The US withdrew from the agreement in 2018, and relations between Washington and Tehran have declined sharply since.

After US President Joe Biden was elected this year, the two bitter rivals returned to the negotiating table to try once again to strike an agreement.

After a four-month hiatus following Iran’s presidential elections, the talks are set to resume in Vienna at the end of this month.

Ali Bagheri Kani, Iran’s deputy foreign minister and lead negotiator, came to the UK Foreign Office to set out his country’s demands.

Middle East and North Africa Minister James Cleverly told his counterpart that Iran should take the opportunity of the new talks to conclude a deal that he said is already on the table.

The Iranian side remains focused on securing sanctions relief and ensuring that the deal cannot break down again.

Western countries want the talks to focus on curbing Iran’s enriched uranium stockpile, which is moving ever closer to the level required for a bomb.

Israel and the Gulf states have urged negotiators to broaden the scope of the talks to involve Iran’s regional belligerence, its support for terrorists and its missile program, which they say undermine regional security.

The talks stalled for months after hardliner Ebrahim Raisi was elected as Iran’s president in June this year.

There had been speculation that the entire process would collapse and the US would return to its “maximum pressure” campaign of suffocating Iran’s already ailing economy.

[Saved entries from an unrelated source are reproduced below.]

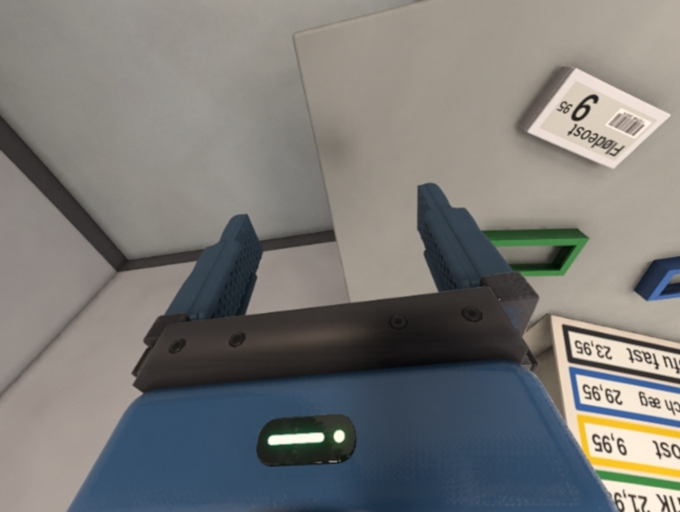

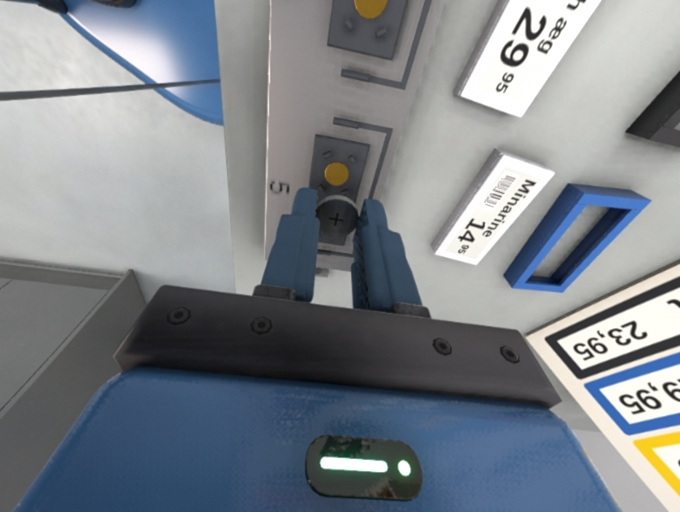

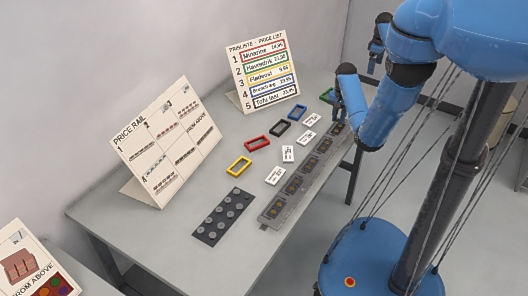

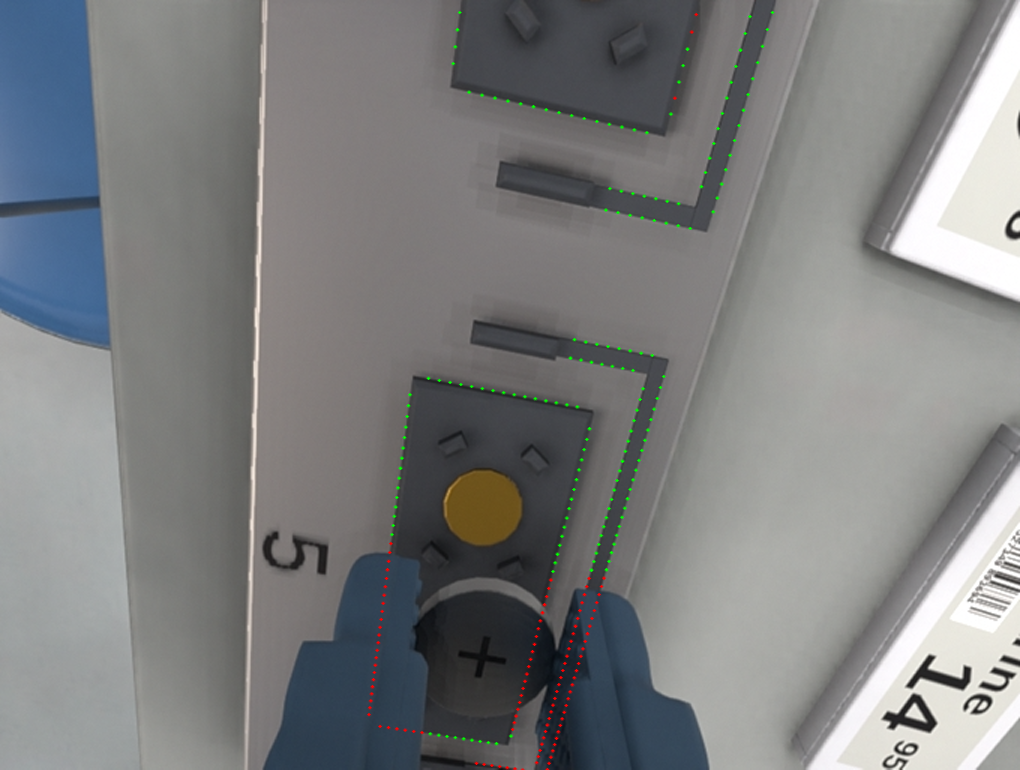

In October, Esfandyar Batmanghelidj, a visiting fellow with the Middle East and North Africa program at the European Council on Foreign Relations, predicted that Iran’s “slow-moving economic crisis” would eventually push it back to the negotiating table to seek sanctions relief.

“The projected impact of sanctions relief is profound,” he wrote. “One of the Raisi administration’s foremost challenges is to bring historic rates of inflation under control — price increases, including for foodstuffs, are driving dissatisfaction and unrest.”